As for the Philistine, he laughed. "Well, which are you going in for?' he asked, with a careless swing of his cane: "The science, or the classics?'

'Neither,' Dick answered. 'My line's modern history.'

With a sudden little start, Gillingham seemed to wake up to interest. So's mine,' he put in, looking extremely wise. 'It's the one subject now taught at our existing universities that a creature with a soul-immortal or otherwise— would be justified in bothering his head about for one moment. Classics and mathematics! oh, fiddlesticks! shade of Shelley, my gorge rises at them!'

'You won't have any chance against Gillingham, though,' Faussett interposed with profound conviction. He's a fearful dab at history! You never knew such a howler. He's read pretty well everything that's ever been written in it from the earliest ages to the present time. Herodotus and York Powell alike at his fingerends! We consider at Rugby that a man's got to get up uncommon early if he wants to take a rise out of Trevor Gillingham.'

Sept. 17, 1892.]

'I'm sorry for that,' Dick answered quite earnestly, astonished, now he stood face to face with these men of the world, at his own presumption in venturing even to try his luck against them. For I can't have many shots at Scholarships myself; and unless I get one, I can't afford to come up at all to the university.' His very pride made him confess this much to his new friends at once, for he didn't wish to seem as if he made their acquaintance under false pretences.

'Oh, for my part, I don't care twopence about the coin,' Gillingham replied with lordly indifference, cocking his hat yet a trifle more onesidedly than ever. 'Only, the commoner's gown, you know, is such an inartistic monstrosity! I couldn't bear to wear it!

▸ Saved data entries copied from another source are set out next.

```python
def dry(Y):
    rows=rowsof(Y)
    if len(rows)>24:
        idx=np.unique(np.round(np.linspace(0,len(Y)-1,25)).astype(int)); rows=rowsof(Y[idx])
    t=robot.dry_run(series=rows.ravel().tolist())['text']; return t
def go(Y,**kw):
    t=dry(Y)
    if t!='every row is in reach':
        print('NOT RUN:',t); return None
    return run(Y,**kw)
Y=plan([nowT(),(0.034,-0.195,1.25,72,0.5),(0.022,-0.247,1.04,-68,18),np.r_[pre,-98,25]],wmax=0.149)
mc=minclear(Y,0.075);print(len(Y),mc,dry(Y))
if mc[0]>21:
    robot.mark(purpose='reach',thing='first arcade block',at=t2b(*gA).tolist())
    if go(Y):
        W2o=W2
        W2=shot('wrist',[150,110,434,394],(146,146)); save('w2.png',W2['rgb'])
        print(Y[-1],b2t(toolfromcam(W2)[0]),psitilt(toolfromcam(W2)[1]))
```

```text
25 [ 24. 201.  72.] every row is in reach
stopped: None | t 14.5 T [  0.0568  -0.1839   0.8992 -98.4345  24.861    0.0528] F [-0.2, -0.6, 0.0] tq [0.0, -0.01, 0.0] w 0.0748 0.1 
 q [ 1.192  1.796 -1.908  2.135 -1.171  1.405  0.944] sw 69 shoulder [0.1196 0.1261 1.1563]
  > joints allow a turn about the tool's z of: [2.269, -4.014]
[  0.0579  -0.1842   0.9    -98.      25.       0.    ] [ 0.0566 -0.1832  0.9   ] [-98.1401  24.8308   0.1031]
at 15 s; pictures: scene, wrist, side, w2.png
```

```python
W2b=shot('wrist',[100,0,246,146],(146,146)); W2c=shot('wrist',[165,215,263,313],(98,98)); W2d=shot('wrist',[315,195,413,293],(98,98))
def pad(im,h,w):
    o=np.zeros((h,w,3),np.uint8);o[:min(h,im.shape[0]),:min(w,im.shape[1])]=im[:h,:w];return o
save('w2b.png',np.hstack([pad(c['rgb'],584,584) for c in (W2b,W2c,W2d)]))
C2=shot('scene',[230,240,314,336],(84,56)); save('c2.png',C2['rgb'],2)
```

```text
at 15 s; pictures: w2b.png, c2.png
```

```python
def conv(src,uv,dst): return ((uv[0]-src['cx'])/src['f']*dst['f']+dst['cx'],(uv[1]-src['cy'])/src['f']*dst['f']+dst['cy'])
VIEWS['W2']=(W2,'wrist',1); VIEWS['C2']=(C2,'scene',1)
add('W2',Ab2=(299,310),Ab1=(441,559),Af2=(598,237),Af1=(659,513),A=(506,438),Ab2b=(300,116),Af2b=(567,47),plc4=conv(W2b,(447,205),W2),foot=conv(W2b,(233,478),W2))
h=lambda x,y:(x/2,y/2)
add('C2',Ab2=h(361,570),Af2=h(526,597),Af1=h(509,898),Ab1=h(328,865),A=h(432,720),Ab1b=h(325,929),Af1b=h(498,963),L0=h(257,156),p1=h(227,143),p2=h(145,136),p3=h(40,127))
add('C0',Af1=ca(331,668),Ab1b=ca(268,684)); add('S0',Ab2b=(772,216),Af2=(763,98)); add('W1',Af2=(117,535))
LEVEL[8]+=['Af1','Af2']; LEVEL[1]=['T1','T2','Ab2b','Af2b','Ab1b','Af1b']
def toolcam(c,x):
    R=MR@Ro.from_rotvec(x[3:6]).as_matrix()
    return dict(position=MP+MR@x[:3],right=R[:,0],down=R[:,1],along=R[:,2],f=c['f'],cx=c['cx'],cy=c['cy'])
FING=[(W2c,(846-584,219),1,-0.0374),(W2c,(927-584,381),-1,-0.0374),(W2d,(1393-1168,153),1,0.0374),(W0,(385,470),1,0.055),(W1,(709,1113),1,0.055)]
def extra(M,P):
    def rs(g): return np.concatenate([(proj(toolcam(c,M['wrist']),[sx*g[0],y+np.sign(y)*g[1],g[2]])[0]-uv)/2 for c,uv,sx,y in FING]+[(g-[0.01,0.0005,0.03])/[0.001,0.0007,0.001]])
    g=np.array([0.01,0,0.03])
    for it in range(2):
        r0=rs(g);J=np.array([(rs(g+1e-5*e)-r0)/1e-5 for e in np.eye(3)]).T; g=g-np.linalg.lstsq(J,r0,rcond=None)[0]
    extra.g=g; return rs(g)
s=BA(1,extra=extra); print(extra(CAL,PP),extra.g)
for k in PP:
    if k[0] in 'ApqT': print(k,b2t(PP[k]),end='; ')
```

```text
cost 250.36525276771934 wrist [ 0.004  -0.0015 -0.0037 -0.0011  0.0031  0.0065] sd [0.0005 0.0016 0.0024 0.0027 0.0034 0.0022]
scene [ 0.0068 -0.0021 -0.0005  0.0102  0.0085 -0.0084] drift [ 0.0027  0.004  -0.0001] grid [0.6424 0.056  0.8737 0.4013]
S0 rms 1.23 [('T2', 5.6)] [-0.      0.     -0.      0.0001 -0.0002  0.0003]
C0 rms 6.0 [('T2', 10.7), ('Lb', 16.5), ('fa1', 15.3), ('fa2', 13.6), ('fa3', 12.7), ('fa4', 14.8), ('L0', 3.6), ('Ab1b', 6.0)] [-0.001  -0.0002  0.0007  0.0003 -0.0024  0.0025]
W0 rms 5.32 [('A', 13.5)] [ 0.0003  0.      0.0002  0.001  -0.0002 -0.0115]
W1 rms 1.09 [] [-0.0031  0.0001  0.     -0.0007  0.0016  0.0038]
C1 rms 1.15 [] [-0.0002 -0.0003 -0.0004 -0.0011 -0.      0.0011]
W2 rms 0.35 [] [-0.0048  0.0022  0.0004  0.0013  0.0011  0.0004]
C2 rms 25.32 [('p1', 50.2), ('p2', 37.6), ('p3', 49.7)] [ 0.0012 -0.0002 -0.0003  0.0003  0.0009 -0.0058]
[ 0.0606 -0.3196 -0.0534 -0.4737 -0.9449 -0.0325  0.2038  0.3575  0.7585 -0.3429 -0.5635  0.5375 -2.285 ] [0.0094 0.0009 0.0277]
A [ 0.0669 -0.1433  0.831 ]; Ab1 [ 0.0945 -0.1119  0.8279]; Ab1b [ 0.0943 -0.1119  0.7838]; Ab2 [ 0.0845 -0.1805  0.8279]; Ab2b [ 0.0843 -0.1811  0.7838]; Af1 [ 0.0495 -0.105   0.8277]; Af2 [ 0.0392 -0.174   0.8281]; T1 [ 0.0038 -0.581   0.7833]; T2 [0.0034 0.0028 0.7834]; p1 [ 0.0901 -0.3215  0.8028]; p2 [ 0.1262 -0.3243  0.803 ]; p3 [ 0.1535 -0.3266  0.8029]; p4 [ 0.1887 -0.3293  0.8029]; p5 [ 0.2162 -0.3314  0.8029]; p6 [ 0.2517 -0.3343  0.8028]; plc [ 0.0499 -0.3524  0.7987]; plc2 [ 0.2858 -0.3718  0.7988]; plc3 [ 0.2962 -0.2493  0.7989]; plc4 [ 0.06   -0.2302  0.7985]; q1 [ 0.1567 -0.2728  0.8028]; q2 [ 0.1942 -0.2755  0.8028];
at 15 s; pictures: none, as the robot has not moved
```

And if one goes to a college at all, one likes to feel one goes on the very best possible footing, as a member of the foundation, and not as a mere outsider, admitted on sufferance.'

Dick followed him, trembling, into the large paved quad, and up the stone steps of the Dean's staircase, and quivered visibly to Faussett's naked eye as they were all three ushered into the great man's presence. The room was panelled, after Clarence's own heart: severe engravings from early Italian masters alone relieved the monotony of its old wooden wainscots.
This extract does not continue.